Dwayne Johnson, człowiek którego mina w każdym filmie przypomina wyraz twarzy osoby cierpiącej na spore zatwardzeniem. Sukcesem na który warto było czekać był dla Dwayne’a występ gościnny w Family Guy w którym minę zmienił drastycznie, wyglądał jakby w końcu udało mu się wypróżnić. I chociaż lubię filmy z jego udziałem, cieszy mnie informacja, że Johnson wraca tam, skąd się w zasadzie wziął, to jest na ring.

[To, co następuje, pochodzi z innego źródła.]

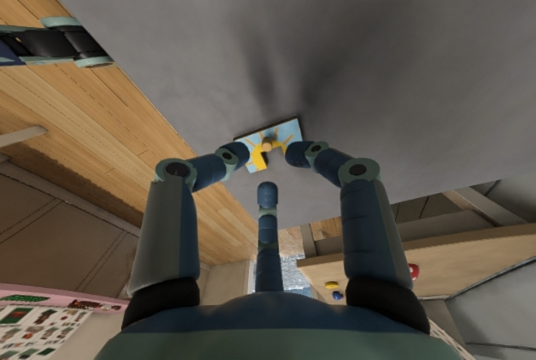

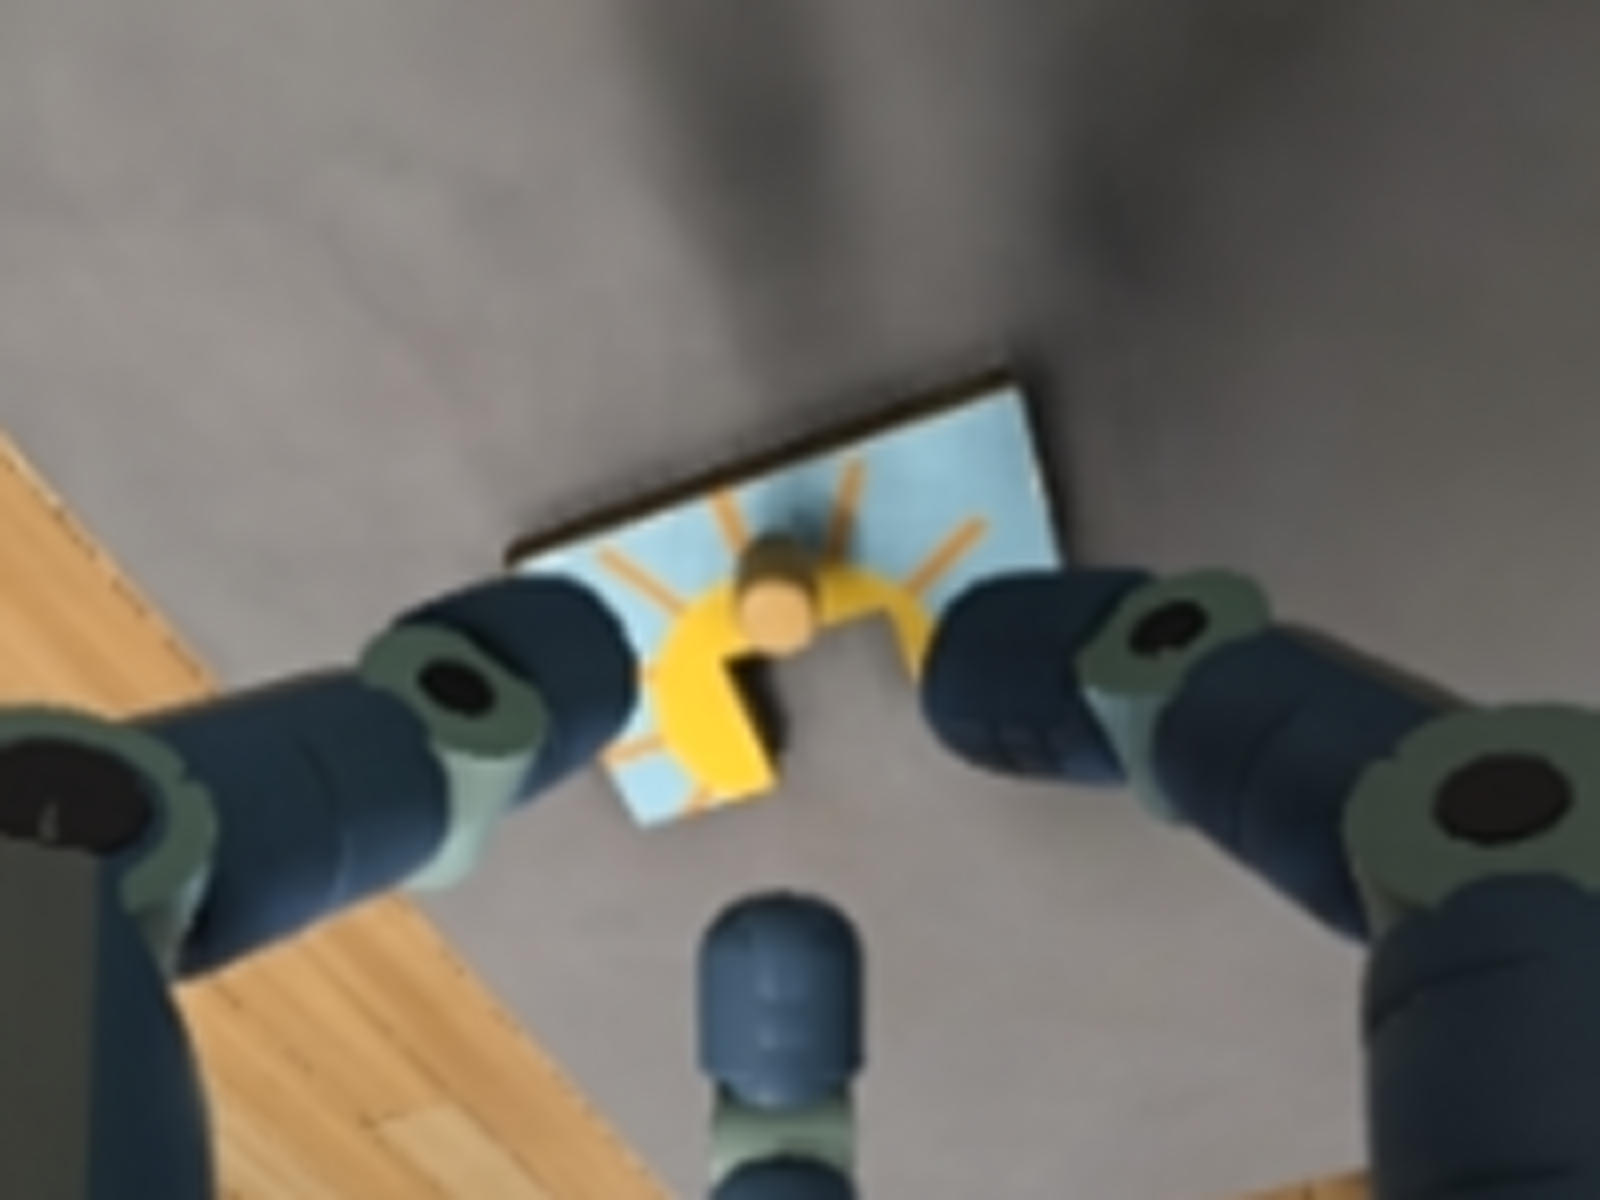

Dokładniej sprawę stawiając, to The Rock już wrócił, pokazał się na deskach czternastego lutego. Wprawdzie z tego powrotu na razie niewiele wynika, jak sami możecie zobaczyć w filimikach, Dwayne pokazał talent do monologów – bogatych w ciekawe sformułowania i w ciekawy sposób odnoszących się do tego co nas otacza. Mamy więc jeden pewnik, w gębie Johnson nadal jest mocny, może nawet za mocny na ten sport. Drugim pewnikiem jest obsadzenie pana Dwayne’a w roli gospodarza na 27 edycji Wrestlemanii która odbędzie się trzeciego kwietnia. Co będzie potem, zobaczymy, sam The Rock twierdzi, że wraca na ring i nigdy go nie opuści.
Uwaga, filmiki są dość długie i wymagają znajomości angielskiego :)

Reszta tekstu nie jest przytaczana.